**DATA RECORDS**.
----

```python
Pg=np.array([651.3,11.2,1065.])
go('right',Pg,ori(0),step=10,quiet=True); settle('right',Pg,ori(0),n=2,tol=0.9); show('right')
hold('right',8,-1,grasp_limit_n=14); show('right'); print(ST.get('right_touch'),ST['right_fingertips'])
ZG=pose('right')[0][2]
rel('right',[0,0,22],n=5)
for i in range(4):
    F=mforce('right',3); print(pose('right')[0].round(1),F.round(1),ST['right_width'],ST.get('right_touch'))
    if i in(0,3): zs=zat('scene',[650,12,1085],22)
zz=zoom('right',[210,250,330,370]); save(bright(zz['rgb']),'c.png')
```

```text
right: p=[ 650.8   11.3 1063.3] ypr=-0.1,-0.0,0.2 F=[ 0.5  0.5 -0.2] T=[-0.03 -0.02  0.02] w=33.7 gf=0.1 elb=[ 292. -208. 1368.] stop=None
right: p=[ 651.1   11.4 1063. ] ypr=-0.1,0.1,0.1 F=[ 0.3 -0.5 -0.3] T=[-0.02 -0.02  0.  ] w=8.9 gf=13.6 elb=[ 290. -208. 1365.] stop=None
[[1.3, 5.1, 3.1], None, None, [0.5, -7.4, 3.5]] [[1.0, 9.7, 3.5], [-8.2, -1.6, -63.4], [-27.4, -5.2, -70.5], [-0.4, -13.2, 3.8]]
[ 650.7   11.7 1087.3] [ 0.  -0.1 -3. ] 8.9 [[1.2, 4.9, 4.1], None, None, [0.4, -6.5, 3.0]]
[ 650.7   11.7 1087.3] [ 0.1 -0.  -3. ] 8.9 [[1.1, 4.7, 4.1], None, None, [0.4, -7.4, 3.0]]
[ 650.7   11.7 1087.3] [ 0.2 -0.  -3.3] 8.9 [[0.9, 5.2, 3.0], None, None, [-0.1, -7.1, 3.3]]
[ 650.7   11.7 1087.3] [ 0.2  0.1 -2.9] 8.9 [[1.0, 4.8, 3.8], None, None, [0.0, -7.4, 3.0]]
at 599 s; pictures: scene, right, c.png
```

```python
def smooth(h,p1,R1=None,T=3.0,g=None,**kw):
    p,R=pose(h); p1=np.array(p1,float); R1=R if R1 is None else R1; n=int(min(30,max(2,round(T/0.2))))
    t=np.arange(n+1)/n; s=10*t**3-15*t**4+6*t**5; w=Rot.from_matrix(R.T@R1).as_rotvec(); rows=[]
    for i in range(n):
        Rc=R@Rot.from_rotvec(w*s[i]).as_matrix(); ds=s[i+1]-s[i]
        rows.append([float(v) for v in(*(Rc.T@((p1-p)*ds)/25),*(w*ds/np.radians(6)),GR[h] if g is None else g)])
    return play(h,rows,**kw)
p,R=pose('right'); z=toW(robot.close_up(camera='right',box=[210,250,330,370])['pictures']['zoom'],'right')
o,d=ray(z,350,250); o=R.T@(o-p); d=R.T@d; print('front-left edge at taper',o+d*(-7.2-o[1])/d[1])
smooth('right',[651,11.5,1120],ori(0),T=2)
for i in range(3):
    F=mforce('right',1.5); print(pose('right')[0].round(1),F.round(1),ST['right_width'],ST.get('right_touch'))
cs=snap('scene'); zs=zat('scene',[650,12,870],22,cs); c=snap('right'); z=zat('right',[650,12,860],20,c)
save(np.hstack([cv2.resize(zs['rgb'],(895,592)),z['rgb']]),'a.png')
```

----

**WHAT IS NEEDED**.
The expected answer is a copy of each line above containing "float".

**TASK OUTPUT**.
    p,R=pose(h); p1=np.array(p1,float); R1=R if R1 is None else R1; n=int(min(30,max(2,round(T/0.2))))
        rows.append([float(v) for v in(*(Rc.T@((p1-p)*ds)/25),*(w*ds/np.radians(6)),GR[h] if g is None else g)])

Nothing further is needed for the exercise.